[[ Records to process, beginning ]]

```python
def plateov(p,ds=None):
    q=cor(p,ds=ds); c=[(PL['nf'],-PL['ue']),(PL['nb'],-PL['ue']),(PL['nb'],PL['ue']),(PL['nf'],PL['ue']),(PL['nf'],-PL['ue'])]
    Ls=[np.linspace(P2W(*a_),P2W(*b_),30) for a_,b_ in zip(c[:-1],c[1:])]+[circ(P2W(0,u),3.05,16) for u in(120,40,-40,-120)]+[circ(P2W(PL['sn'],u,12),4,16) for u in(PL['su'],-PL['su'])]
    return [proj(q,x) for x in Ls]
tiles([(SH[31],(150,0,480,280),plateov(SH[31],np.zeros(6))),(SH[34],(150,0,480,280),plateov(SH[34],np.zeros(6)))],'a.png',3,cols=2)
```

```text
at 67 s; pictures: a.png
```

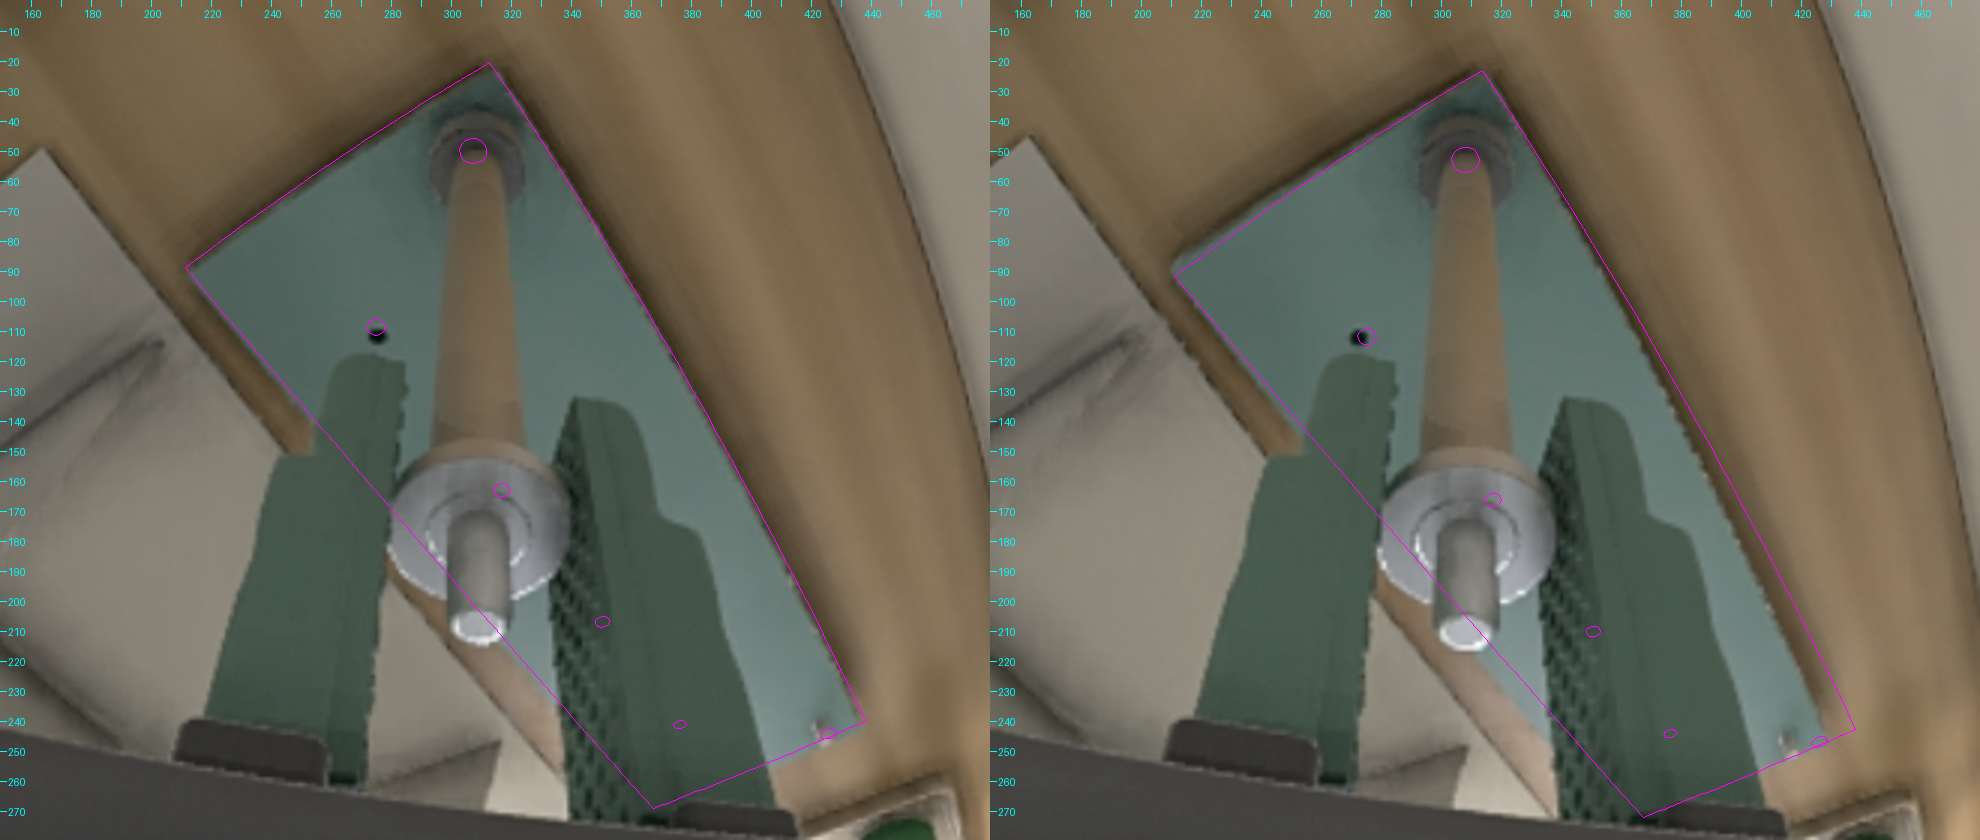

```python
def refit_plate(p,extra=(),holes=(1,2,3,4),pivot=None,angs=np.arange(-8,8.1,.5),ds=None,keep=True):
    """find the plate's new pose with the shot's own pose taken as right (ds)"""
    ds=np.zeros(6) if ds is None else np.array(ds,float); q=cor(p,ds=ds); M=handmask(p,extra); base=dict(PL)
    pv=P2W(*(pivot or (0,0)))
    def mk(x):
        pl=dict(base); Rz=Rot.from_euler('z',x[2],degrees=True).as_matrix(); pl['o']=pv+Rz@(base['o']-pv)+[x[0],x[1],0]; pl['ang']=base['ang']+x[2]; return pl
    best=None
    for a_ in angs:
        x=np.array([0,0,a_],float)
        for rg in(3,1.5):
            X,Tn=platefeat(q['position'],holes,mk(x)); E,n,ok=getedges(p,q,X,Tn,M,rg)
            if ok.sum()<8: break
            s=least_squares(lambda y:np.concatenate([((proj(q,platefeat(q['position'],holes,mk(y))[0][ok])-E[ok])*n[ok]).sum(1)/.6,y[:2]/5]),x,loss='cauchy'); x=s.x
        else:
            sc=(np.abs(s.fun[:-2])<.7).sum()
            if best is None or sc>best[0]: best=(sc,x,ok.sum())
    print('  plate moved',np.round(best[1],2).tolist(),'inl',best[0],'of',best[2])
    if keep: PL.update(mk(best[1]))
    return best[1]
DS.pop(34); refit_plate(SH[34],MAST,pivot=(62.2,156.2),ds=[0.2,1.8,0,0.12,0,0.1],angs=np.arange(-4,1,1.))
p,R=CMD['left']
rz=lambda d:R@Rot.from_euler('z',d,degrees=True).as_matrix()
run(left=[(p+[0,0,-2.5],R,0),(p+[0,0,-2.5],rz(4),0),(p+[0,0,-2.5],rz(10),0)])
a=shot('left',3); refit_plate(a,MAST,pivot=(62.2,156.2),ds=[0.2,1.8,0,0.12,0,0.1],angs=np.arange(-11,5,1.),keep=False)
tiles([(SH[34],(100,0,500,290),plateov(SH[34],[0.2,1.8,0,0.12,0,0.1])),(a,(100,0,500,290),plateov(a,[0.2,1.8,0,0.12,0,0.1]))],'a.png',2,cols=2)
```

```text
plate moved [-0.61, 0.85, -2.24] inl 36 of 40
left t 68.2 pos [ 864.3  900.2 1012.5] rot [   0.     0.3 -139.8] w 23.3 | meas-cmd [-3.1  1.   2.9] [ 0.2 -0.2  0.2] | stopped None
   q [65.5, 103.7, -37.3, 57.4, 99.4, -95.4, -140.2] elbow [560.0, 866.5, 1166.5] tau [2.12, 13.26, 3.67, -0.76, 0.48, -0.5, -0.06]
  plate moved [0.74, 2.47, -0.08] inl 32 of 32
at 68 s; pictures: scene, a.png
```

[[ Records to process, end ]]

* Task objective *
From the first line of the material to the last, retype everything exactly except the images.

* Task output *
```python
def plateov(p,ds=None):
    q=cor(p,ds=ds); c=[(PL['nf'],-PL['ue']),(PL['nb'],-PL['ue']),(PL['nb'],PL['ue']),(PL['nf'],PL['ue']),(PL['nf'],-PL['ue'])]
    Ls=[np.linspace(P2W(*a_),P2W(*b_),30) for a_,b_ in zip(c[:-1],c[1:])]+[circ(P2W(0,u),3.05,16) for u in(120,40,-40,-120)]+[circ(P2W(PL['sn'],u,12),4,16) for u in(PL['su'],-PL['su'])]
    return [proj(q,x) for x in Ls]
tiles([(SH[31],(150,0,480,280),plateov(SH[31],np.zeros(6))),(SH[34],(150,0,480,280),plateov(SH[34],np.zeros(6)))],'a.png',3,cols=2)
```

```text
at 67 s; pictures: a.png
```


```python
def refit_plate(p,extra=(),holes=(1,2,3,4),pivot=None,angs=np.arange(-8,8.1,.5),ds=None,keep=True):
    """find the plate's new pose with the shot's own pose taken as right (ds)"""
    ds=np.zeros(6) if ds is None else np.array(ds,float); q=cor(p,ds=ds); M=handmask(p,extra); base=dict(PL)
    pv=P2W(*(pivot or (0,0)))
    def mk(x):
        pl=dict(base); Rz=Rot.from_euler('z',x[2],degrees=True).as_matrix(); pl['o']=pv+Rz@(base['o']-pv)+[x[0],x[1],0]; pl['ang']=base['ang']+x[2]; return pl
    best=None
    for a_ in angs:
        x=np.array([0,0,a_],float)
        for rg in(3,1.5):
            X,Tn=platefeat(q['position'],holes,mk(x)); E,n,ok=getedges(p,q,X,Tn,M,rg)
            if ok.sum()<8: break
            s=least_squares(lambda y:np.concatenate([((proj(q,platefeat(q['position'],holes,mk(y))[0][ok])-E[ok])*n[ok]).sum(1)/.6,y[:2]/5]),x,loss='cauchy'); x=s.x
        else:
            sc=(np.abs(s.fun[:-2])<.7).sum()
            if best is None or sc>best[0]: best=(sc,x,ok.sum())
    print('  plate moved',np.round(best[1],2).tolist(),'inl',best[0],'of',best[2])
    if keep: PL.update(mk(best[1]))
    return best[1]
DS.pop(34); refit_plate(SH[34],MAST,pivot=(62.2,156.2),ds=[0.2,1.8,0,0.12,0,0.1],angs=np.arange(-4,1,1.))
p,R=CMD['left']
rz=lambda d:R@Rot.from_euler('z',d,degrees=True).as_matrix()
run(left=[(p+[0,0,-2.5],R,0),(p+[0,0,-2.5],rz(4),0),(p+[0,0,-2.5],rz(10),0)])
a=shot('left',3); refit_plate(a,MAST,pivot=(62.2,156.2),ds=[0.2,1.8,0,0.12,0,0.1],angs=np.arange(-11,5,1.),keep=False)
tiles([(SH[34],(100,0,500,290),plateov(SH[34],[0.2,1.8,0,0.12,0,0.1])),(a,(100,0,500,290),plateov(a,[0.2,1.8,0,0.12,0,0.1]))],'a.png',2,cols=2)
```

```text
plate moved [-0.61, 0.85, -2.24] inl 36 of 40
left t 68.2 pos [ 864.3  900.2 1012.5] rot [   0.     0.3 -139.8] w 23.3 | meas-cmd [-3.1  1.   2.9] [ 0.2 -0.2  0.2] | stopped None
   q [65.5, 103.7, -37.3, 57.4, 99.4, -95.4, -140.2] elbow [560.0, 866.5, 1166.5] tau [2.12, 13.26, 3.67, -0.76, 0.48, -0.5, -0.06]
  plate moved [0.74, 2.47, -0.08] inl 32 of 32
at 68 s; pictures: scene, a.png
```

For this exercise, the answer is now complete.